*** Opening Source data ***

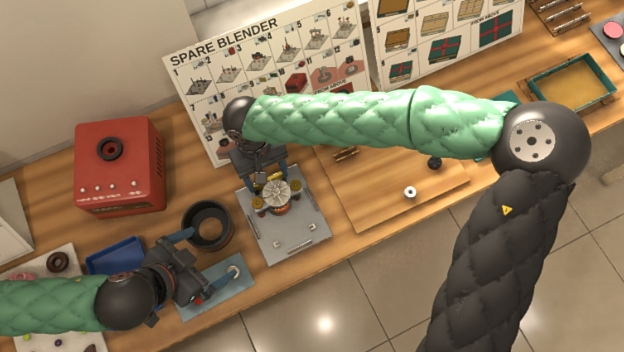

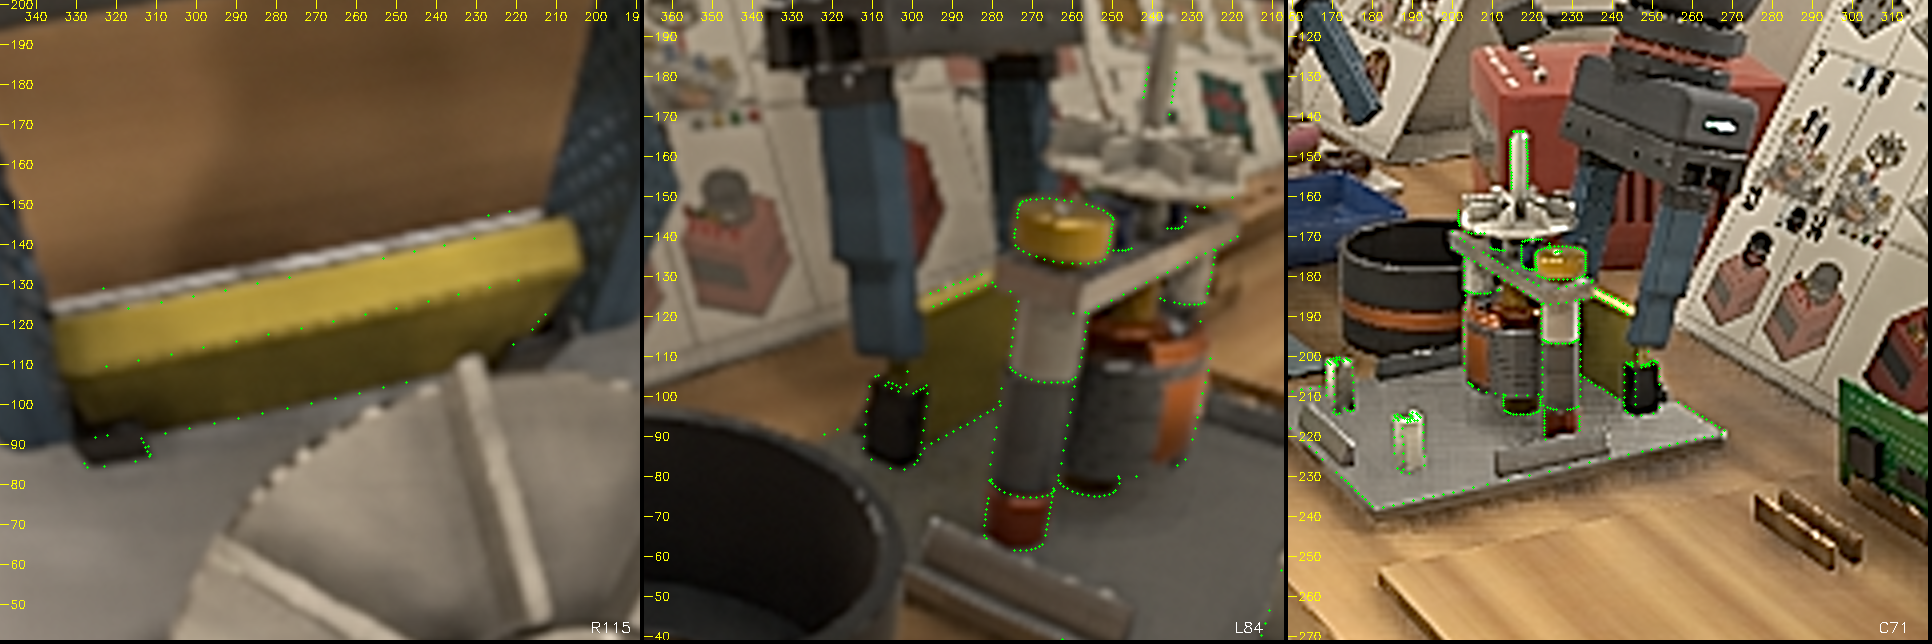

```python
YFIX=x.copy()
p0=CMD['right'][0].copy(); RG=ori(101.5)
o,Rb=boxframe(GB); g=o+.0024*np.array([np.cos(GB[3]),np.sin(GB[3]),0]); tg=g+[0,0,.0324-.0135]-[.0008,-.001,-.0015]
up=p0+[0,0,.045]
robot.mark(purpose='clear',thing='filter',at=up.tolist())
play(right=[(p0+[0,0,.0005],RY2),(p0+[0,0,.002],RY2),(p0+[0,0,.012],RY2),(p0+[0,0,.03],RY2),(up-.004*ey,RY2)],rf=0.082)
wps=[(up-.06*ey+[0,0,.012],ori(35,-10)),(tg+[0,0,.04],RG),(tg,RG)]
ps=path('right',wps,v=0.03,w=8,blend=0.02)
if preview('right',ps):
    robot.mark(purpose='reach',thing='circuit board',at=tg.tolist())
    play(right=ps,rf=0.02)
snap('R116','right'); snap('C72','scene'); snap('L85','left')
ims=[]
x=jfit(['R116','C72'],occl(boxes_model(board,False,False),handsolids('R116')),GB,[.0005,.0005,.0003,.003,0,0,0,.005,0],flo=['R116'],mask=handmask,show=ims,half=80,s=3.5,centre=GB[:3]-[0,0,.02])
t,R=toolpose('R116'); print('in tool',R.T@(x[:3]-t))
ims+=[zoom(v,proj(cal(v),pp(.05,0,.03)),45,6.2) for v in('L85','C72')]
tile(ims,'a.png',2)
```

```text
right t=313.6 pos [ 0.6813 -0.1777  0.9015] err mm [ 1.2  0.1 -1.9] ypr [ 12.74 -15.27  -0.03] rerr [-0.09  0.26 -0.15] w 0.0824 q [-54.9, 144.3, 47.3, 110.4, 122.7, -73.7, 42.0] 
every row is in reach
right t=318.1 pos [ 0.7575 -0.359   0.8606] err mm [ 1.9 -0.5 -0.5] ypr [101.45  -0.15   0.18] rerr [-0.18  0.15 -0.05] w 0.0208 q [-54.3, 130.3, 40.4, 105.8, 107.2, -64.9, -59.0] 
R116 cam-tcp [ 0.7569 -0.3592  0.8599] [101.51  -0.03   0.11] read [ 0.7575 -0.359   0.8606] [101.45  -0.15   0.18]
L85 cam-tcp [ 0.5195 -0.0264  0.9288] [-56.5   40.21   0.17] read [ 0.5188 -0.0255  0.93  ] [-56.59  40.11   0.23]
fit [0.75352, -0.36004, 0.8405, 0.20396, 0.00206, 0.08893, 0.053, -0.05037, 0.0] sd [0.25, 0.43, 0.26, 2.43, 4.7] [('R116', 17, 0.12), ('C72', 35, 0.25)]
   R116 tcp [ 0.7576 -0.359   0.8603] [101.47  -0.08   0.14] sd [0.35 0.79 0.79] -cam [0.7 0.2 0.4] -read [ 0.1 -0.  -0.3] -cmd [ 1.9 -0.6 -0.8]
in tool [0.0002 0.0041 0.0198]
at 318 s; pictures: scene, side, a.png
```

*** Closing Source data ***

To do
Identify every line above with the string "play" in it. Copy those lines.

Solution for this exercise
play(right=[(p0+[0,0,.0005],RY2),(p0+[0,0,.002],RY2),(p0+[0,0,.012],RY2),(p0+[0,0,.03],RY2),(up-.004*ey,RY2)],rf=0.082)
    play(right=ps,rf=0.02)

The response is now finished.